To comply with the regulatory requirements, the financial institutions will need to increase their governance in ways which conform to the new compliance requirements, improve the quality of data, the protection of that data and optimize the accumulation of new risk data.
The assessment of risk depends mostly on the properly validated data: data on counterparties, default history, peer data, local and overseas markets and internal operations. According to research, managing data and the infrastructure required to manage the data, take up 7-10 percent of a bank’s operating income.
For most institutions, data quality and protection of that data have been low on board’s priorities. The new emphasis on the regulatory risk management means that the governance and integrity of the reference data utilized for holistic risk calculations have now become a critical issue.
The regulators are also forced to focus more closely on data collection, management and systems. They understand that the management’s ability to control the business and quantify and manage risk depends entirely on the quality of the relevant data available and they are, with some reason, becoming more concerned about the poor standards of data management they are encountering.
So, while there is a regulatory push for improvement on one side, it is because there is also a major potential benefit to be secured on the other side in the form of improved business capability.
Risk management is intimately dependent on the issues of data: data integrity, sources, completeness, relevance and accuracy. And even in the smallest financial institution, good risk management depends on the IT architecture and systems used to store and process data.
But for many financial institutions, with multiple aging IT systems or poorly integrated homegrown systems from decades of add-ons, very often find it very difficult to aggregate and report data to support risk management.
The shortcomings of this practice were harshly exposed by the financial crisis.
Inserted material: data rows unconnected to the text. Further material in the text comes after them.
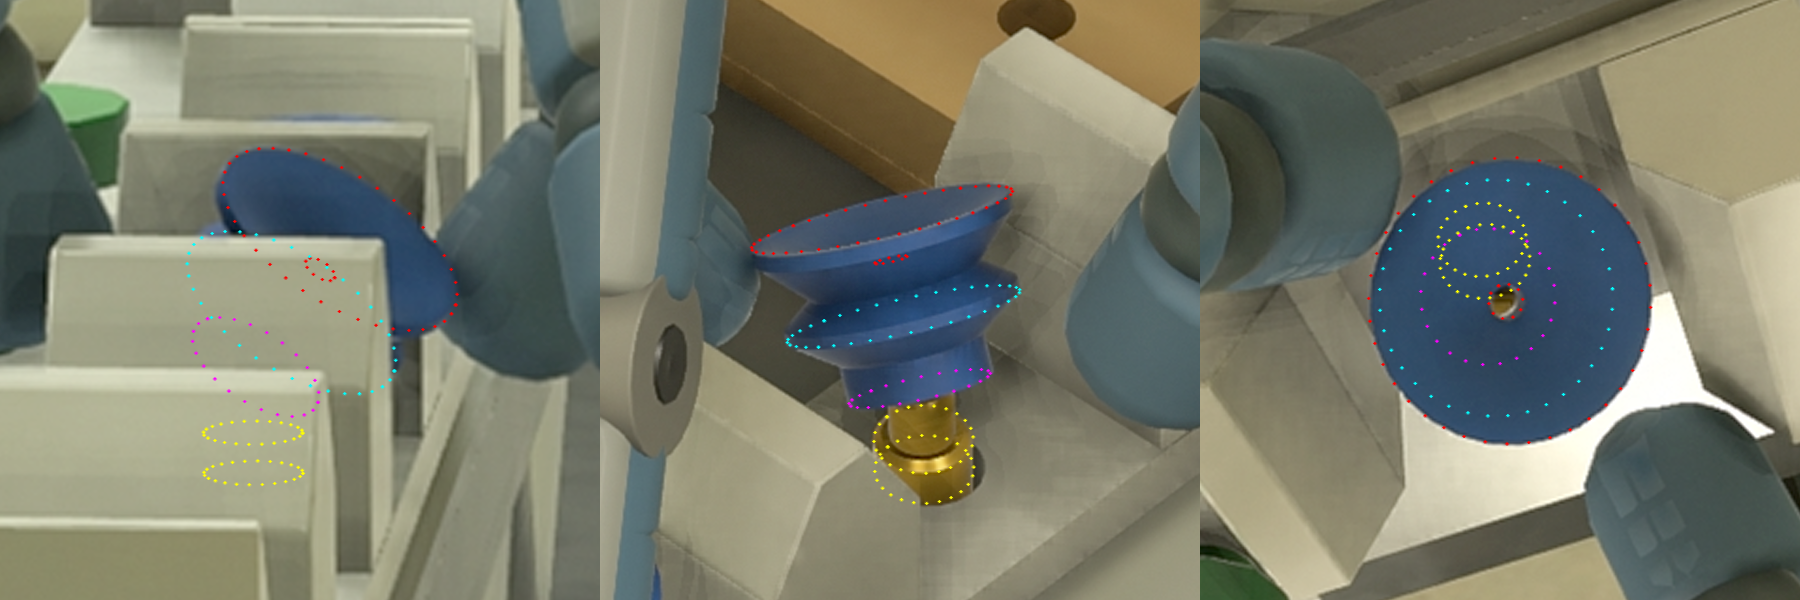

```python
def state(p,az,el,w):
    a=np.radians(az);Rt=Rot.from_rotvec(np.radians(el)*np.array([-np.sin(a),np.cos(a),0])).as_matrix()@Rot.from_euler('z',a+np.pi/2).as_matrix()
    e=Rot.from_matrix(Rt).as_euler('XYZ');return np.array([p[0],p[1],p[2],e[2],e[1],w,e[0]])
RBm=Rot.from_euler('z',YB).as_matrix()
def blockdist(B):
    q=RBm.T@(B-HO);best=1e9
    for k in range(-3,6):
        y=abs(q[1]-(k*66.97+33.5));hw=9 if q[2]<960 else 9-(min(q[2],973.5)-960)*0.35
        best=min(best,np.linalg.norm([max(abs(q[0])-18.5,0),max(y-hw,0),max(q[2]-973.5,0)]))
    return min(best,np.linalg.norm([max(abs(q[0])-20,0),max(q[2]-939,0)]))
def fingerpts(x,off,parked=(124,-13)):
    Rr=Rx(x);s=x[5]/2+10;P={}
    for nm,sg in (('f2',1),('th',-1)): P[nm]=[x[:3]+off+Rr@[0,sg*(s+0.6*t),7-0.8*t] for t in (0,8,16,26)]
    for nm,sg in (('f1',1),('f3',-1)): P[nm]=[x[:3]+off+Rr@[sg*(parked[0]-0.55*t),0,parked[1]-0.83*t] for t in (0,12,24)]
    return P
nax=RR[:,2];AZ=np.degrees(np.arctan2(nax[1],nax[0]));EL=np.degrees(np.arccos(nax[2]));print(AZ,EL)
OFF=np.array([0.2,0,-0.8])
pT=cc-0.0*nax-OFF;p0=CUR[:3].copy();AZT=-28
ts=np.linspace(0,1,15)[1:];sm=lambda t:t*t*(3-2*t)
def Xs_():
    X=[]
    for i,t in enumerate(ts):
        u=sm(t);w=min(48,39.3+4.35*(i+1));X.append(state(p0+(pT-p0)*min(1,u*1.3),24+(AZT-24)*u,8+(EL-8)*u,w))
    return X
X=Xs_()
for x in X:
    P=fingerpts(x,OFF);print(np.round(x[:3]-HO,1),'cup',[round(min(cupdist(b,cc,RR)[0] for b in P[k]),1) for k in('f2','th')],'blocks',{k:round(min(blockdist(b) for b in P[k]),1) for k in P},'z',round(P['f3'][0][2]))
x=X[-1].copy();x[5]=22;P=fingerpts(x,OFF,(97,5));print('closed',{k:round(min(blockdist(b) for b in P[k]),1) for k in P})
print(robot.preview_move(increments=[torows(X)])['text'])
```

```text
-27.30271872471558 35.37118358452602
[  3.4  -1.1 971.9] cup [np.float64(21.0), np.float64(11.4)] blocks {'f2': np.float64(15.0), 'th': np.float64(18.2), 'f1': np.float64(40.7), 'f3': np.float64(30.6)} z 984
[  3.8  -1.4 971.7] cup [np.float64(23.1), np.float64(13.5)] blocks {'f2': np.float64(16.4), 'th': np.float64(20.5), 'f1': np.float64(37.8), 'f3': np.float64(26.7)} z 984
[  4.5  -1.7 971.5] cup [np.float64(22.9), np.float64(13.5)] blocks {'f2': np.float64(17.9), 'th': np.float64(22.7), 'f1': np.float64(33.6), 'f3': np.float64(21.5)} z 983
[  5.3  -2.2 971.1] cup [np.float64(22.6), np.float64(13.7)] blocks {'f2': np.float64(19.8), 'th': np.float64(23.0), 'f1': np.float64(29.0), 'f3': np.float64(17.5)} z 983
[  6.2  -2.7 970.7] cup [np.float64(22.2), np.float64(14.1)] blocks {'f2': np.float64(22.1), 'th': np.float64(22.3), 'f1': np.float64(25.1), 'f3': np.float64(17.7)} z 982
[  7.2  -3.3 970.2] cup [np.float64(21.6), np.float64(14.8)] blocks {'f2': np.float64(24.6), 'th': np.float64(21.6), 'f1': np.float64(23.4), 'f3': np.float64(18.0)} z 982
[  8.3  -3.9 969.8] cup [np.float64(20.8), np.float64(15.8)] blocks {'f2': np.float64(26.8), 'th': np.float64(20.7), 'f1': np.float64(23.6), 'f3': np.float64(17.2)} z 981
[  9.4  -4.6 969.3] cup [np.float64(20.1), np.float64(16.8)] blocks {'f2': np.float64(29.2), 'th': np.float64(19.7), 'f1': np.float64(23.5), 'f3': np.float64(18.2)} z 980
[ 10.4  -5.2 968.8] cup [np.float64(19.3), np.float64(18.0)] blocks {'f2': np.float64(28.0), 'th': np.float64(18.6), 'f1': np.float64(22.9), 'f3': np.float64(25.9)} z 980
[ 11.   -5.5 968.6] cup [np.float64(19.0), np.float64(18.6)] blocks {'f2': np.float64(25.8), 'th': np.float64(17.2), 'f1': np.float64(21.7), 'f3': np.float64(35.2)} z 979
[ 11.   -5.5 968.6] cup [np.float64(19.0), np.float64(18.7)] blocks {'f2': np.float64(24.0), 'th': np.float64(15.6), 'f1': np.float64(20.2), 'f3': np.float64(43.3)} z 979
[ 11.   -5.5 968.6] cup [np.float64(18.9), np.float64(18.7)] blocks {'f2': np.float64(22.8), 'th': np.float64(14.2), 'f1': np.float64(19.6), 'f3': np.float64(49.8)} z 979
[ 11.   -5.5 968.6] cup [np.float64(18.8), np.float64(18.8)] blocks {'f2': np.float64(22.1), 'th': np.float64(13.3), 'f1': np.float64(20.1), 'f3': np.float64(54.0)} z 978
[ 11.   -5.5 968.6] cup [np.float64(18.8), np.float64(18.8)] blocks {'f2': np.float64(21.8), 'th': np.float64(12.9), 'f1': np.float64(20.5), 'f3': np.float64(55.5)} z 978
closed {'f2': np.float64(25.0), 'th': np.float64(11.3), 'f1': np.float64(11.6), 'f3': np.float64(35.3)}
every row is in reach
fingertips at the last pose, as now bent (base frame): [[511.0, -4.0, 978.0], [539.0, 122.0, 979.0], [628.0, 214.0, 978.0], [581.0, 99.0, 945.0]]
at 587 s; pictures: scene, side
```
A key lesson was that large parts of the financial sector were unable to identify and aggregate risk across the financial system and to quantify its potential impact.
Furthermore, exposure could not easily be aggregated across trading and bank books, across geographies and across legal entities. This was because risk management, governance and the underlying data infrastructure were very weak.
As a result, systemic risk was both obscure and underestimated. Unfortunately, many of these challenges for effective risk data aggregation and risk reporting still remain mostly unresolved. The data architecture and IT infrastructure, the accuracy and integrity of data and the ability of banks to adapt to the changing demands for data interpretation and reporting, still remain a big challenge.
However, in the last two years, institutions have progressed towards consistent, timely and accurate reporting of top counterparty exposures, as well as implementing the identified best risk management and data management practices.
The weakness in systems and data management has also hampered the ability of institutions and their supervisors to scenario tests and stress tests. The experience of stress-testing has revealed the fact that the systems and processes for aggregating and analysing risk in large financial institutions still remains a big challenge.
Counterparty risk (also known as default risk), the risk to both parties that needs to be considered when evaluating a contract also requires high-quality data. In the final analysis, institutions both in the banking and non-banking sectors going forward needs to avoid ad hoc processes and manual interventions to produce a summary of potential risks and customer data.
Therefore, robust data management and protection infrastructure can largely improve the reliability of the assessments that are produced. In general, there is a long way to go before the industry can produce the required quality of data necessary to satisfy the stakeholder expectations fully.
Therefore, they need to change their operating model and harmonize their systems and data, to finally get to a single point of view.